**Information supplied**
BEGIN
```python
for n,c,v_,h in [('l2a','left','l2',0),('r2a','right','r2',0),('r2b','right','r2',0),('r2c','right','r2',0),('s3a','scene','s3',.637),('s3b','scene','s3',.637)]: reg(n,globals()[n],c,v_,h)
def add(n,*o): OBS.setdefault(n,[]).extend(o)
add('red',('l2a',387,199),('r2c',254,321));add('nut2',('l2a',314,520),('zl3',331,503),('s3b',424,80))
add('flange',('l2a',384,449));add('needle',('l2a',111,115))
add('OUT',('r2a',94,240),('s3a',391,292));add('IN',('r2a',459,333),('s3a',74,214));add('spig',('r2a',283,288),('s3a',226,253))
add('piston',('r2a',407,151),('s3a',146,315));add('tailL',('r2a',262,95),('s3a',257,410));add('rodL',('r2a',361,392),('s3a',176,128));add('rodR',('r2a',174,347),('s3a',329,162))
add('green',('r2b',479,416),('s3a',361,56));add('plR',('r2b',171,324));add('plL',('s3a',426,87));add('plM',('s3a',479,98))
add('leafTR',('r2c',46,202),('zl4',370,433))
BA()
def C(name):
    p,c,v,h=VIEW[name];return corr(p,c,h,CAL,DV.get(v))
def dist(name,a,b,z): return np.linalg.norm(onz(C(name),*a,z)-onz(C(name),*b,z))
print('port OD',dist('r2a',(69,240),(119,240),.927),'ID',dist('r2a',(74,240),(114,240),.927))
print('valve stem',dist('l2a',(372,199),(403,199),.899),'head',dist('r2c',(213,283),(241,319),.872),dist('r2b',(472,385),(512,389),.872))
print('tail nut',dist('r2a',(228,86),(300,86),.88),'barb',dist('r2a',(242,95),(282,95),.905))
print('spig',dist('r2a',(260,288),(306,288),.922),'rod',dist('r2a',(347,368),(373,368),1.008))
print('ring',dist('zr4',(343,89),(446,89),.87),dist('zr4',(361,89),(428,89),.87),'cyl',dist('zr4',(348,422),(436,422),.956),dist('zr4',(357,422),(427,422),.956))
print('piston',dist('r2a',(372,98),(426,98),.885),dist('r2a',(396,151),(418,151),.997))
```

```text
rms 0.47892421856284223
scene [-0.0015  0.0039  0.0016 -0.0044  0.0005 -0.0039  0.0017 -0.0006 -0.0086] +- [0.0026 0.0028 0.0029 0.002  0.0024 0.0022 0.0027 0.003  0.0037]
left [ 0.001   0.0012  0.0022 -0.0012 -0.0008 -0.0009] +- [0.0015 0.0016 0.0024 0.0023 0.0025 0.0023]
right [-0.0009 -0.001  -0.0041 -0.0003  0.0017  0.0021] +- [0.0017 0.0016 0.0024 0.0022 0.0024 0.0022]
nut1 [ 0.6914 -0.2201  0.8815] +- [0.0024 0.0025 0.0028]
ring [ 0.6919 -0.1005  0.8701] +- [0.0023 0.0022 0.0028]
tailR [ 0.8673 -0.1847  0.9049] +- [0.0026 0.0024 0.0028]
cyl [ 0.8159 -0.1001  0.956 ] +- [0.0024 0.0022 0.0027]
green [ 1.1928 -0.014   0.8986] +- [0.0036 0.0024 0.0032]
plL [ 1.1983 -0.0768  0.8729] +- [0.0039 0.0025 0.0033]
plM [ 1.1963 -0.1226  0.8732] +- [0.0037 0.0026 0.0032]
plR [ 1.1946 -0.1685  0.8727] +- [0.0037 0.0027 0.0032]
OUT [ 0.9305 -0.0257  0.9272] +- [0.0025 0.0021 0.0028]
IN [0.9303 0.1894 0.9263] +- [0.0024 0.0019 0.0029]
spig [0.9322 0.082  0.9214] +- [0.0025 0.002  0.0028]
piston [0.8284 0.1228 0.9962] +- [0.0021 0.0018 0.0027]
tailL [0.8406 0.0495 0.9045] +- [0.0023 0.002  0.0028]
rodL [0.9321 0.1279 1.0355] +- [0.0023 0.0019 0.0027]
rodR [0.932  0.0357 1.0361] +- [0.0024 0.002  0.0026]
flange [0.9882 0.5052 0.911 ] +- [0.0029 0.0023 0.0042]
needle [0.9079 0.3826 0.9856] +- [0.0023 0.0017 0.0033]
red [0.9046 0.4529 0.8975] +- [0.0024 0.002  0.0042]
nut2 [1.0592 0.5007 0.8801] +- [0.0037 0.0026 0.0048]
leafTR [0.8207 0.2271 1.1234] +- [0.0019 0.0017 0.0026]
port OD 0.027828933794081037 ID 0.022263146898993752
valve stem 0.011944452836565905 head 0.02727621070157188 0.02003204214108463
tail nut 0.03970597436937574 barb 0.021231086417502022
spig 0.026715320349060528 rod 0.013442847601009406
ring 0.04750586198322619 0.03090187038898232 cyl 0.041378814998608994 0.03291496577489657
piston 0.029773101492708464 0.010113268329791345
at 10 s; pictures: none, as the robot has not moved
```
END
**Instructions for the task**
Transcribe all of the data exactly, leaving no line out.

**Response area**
```python
for n,c,v_,h in [('l2a','left','l2',0),('r2a','right','r2',0),('r2b','right','r2',0),('r2c','right','r2',0),('s3a','scene','s3',.637),('s3b','scene','s3',.637)]: reg(n,globals()[n],c,v_,h)
def add(n,*o): OBS.setdefault(n,[]).extend(o)
add('red',('l2a',387,199),('r2c',254,321));add('nut2',('l2a',314,520),('zl3',331,503),('s3b',424,80))
add('flange',('l2a',384,449));add('needle',('l2a',111,115))
add('OUT',('r2a',94,240),('s3a',391,292));add('IN',('r2a',459,333),('s3a',74,214));add('spig',('r2a',283,288),('s3a',226,253))
add('piston',('r2a',407,151),('s3a',146,315));add('tailL',('r2a',262,95),('s3a',257,410));add('rodL',('r2a',361,392),('s3a',176,128));add('rodR',('r2a',174,347),('s3a',329,162))
add('green',('r2b',479,416),('s3a',361,56));add('plR',('r2b',171,324));add('plL',('s3a',426,87));add('plM',('s3a',479,98))
add('leafTR',('r2c',46,202),('zl4',370,433))
BA()
def C(name):
    p,c,v,h=VIEW[name];return corr(p,c,h,CAL,DV.get(v))
def dist(name,a,b,z): return np.linalg.norm(onz(C(name),*a,z)-onz(C(name),*b,z))
print('port OD',dist('r2a',(69,240),(119,240),.927),'ID',dist('r2a',(74,240),(114,240),.927))
print('valve stem',dist('l2a',(372,199),(403,199),.899),'head',dist('r2c',(213,283),(241,319),.872),dist('r2b',(472,385),(512,389),.872))
print('tail nut',dist('r2a',(228,86),(300,86),.88),'barb',dist('r2a',(242,95),(282,95),.905))
print('spig',dist('r2a',(260,288),(306,288),.922),'rod',dist('r2a',(347,368),(373,368),1.008))
print('ring',dist('zr4',(343,89),(446,89),.87),dist('zr4',(361,89),(428,89),.87),'cyl',dist('zr4',(348,422),(436,422),.956),dist('zr4',(357,422),(427,422),.956))
print('piston',dist('r2a',(372,98),(426,98),.885),dist('r2a',(396,151),(418,151),.997))
```

```text
rms 0.47892421856284223
scene [-0.0015  0.0039  0.0016 -0.0044  0.0005 -0.0039  0.0017 -0.0006 -0.0086] +- [0.0026 0.0028 0.0029 0.002  0.0024 0.0022 0.0027 0.003  0.0037]
left [ 0.001   0.0012  0.0022 -0.0012 -0.0008 -0.0009] +- [0.0015 0.0016 0.0024 0.0023 0.0025 0.0023]
right [-0.0009 -0.001  -0.0041 -0.0003  0.0017  0.0021] +- [0.0017 0.0016 0.0024 0.0022 0.0024 0.0022]
nut1 [ 0.6914 -0.2201  0.8815] +- [0.0024 0.0025 0.0028]
ring [ 0.6919 -0.1005  0.8701] +- [0.0023 0.0022 0.0028]
tailR [ 0.8673 -0.1847  0.9049] +- [0.0026 0.0024 0.0028]
cyl [ 0.8159 -0.1001  0.956 ] +- [0.0024 0.0022 0.0027]
green [ 1.1928 -0.014   0.8986] +- [0.0036 0.0024 0.0032]
plL [ 1.1983 -0.0768  0.8729] +- [0.0039 0.0025 0.0033]
plM [ 1.1963 -0.1226  0.8732] +- [0.0037 0.0026 0.0032]
plR [ 1.1946 -0.1685  0.8727] +- [0.0037 0.0027 0.0032]
OUT [ 0.9305 -0.0257  0.9272] +- [0.0025 0.0021 0.0028]
IN [0.9303 0.1894 0.9263] +- [0.0024 0.0019 0.0029]
spig [0.9322 0.082  0.9214] +- [0.0025 0.002  0.0028]
piston [0.8284 0.1228 0.9962] +- [0.0021 0.0018 0.0027]
tailL [0.8406 0.0495 0.9045] +- [0.0023 0.002  0.0028]
rodL [0.9321 0.1279 1.0355] +- [0.0023 0.0019 0.0027]
rodR [0.932  0.0357 1.0361] +- [0.0024 0.002  0.0026]
flange [0.9882 0.5052 0.911 ] +- [0.0029 0.0023 0.0042]
needle [0.9079 0.3826 0.9856] +- [0.0023 0.0017 0.0033]
red [0.9046 0.4529 0.8975] +- [0.0024 0.002  0.0042]
nut2 [1.0592 0.5007 0.8801] +- [0.0037 0.0026 0.0048]
leafTR [0.8207 0.2271 1.1234] +- [0.0019 0.0017 0.0026]
port OD 0.027828933794081037 ID 0.022263146898993752
valve stem 0.011944452836565905 head 0.02727621070157188 0.02003204214108463
tail nut 0.03970597436937574 barb 0.021231086417502022
spig 0.026715320349060528 rod 0.013442847601009406
ring 0.04750586198322619 0.03090187038898232 cyl 0.041378814998608994 0.03291496577489657
piston 0.029773101492708464 0.010113268329791345
at 10 s; pictures: none, as the robot has not moved
```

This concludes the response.